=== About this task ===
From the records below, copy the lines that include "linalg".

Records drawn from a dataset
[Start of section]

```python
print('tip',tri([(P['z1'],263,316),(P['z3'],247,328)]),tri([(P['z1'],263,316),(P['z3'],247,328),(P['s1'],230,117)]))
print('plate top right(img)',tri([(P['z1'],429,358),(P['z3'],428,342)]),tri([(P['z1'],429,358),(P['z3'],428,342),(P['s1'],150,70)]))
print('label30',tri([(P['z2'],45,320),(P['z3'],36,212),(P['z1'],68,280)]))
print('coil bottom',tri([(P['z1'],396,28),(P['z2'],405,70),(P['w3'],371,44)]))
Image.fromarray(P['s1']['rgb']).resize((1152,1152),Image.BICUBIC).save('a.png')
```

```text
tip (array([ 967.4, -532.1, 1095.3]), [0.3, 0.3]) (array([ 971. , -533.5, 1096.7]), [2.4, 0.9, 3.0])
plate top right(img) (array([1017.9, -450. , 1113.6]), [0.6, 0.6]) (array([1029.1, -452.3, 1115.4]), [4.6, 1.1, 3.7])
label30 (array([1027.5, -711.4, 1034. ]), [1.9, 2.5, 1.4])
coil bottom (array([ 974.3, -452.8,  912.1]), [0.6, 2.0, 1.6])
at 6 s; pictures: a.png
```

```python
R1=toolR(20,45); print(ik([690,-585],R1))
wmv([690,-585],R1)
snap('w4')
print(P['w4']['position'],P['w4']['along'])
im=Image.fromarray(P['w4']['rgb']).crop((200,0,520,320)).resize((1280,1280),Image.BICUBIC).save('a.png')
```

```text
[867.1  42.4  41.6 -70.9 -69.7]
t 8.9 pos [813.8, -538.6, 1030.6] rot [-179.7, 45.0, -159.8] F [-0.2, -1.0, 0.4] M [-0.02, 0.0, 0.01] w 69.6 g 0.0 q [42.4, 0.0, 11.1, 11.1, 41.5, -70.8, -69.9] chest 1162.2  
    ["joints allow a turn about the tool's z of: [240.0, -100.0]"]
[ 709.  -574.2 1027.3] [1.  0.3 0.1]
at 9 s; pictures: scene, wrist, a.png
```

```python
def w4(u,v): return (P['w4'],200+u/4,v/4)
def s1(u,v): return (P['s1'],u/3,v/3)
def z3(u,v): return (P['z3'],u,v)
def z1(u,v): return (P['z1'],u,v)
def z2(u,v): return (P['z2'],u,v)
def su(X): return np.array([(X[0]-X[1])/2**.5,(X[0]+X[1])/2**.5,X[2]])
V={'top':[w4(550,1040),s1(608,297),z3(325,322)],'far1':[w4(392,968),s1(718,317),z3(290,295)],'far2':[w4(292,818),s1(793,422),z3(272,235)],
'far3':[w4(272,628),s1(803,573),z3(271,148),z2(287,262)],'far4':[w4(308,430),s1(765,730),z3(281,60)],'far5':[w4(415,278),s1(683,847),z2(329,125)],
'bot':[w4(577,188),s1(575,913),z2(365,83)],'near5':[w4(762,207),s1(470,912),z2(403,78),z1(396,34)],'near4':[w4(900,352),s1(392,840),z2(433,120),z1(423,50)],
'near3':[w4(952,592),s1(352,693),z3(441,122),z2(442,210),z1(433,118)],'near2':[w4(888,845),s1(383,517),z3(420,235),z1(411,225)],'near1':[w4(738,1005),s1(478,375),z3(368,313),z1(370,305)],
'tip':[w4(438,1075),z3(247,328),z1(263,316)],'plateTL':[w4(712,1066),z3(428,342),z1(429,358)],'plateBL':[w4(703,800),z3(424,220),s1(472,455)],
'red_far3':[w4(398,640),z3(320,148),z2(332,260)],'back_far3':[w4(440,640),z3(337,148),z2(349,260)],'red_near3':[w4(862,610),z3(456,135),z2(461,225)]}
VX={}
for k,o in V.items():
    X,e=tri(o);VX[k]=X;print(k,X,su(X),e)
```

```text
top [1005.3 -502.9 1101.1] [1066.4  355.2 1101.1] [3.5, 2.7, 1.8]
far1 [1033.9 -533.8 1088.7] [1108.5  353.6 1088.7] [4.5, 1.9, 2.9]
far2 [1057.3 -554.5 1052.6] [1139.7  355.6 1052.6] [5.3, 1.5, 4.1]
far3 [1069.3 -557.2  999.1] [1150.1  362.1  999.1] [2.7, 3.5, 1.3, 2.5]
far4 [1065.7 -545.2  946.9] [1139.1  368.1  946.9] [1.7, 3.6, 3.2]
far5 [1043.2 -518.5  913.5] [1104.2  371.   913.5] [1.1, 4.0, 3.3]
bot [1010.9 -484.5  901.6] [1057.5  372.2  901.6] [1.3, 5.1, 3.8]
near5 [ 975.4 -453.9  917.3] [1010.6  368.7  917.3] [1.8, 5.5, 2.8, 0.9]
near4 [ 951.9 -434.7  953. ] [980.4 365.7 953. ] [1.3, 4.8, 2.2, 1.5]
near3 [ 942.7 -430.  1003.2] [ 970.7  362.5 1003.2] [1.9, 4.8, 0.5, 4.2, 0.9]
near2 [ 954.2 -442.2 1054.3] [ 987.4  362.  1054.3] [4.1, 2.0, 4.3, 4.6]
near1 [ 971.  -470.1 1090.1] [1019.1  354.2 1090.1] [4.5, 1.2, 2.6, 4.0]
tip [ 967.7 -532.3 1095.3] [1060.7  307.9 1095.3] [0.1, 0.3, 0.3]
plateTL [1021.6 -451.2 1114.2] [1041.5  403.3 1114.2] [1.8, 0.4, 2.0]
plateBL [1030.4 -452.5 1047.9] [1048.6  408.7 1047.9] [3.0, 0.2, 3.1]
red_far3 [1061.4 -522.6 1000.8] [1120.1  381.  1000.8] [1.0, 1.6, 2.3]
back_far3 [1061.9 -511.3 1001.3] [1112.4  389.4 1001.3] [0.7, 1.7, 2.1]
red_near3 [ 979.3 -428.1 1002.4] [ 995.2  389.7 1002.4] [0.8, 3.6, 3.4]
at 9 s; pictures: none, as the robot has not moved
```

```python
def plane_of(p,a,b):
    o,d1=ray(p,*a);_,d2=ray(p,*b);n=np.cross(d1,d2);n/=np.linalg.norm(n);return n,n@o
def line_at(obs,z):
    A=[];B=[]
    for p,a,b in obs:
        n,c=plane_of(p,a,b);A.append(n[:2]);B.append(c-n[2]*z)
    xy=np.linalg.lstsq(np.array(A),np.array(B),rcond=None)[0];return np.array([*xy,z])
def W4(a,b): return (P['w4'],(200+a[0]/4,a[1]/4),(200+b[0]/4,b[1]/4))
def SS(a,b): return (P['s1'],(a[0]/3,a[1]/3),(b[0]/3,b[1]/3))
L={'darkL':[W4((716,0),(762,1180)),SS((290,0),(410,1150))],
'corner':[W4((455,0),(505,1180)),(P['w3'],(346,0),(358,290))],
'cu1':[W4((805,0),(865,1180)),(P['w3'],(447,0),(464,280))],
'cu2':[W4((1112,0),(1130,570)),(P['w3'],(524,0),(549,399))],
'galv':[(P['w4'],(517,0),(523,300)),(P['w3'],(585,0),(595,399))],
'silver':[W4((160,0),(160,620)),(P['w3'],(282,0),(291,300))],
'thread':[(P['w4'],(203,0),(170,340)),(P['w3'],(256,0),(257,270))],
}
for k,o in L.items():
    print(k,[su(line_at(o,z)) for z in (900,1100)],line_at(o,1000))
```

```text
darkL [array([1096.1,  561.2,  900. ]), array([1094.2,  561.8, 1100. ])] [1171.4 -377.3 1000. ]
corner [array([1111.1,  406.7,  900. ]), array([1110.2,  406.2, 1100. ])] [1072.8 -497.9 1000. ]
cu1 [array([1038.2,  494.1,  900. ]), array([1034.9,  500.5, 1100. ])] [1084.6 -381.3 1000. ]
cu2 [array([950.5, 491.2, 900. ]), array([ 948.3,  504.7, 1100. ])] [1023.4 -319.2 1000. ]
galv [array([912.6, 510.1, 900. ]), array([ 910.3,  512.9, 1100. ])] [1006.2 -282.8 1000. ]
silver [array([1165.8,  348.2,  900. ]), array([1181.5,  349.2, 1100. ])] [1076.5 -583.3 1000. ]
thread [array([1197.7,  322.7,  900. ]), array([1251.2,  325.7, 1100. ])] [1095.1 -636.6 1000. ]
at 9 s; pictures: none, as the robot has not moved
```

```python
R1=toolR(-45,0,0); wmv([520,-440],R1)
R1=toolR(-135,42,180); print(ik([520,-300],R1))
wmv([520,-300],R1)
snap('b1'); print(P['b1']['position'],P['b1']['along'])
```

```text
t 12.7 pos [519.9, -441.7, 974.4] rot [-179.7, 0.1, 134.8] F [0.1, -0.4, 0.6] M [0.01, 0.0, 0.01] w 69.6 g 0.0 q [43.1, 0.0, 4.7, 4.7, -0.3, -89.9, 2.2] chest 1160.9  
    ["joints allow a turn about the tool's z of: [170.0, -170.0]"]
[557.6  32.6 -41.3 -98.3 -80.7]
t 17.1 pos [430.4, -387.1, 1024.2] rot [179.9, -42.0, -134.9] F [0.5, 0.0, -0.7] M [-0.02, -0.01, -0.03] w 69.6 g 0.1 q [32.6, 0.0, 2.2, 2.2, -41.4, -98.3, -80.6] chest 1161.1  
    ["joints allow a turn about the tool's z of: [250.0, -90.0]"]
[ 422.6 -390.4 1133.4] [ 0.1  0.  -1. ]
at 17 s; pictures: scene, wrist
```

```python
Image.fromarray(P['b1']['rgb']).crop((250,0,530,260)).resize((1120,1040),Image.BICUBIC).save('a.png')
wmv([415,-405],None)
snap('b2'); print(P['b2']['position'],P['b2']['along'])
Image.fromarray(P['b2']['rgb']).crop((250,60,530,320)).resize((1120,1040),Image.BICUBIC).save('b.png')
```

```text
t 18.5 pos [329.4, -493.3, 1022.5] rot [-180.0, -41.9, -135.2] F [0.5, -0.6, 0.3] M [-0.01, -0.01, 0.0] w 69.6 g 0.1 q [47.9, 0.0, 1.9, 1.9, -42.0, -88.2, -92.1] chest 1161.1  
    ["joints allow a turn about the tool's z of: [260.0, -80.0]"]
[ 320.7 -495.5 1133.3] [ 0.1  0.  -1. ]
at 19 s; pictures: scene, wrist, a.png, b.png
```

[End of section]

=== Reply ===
    o,d1=ray(p,*a);_,d2=ray(p,*b);n=np.cross(d1,d2);n/=np.linalg.norm(n);return n,n@o
    xy=np.linalg.lstsq(np.array(A),np.array(B),rcond=None)[0];return np.array([*xy,z])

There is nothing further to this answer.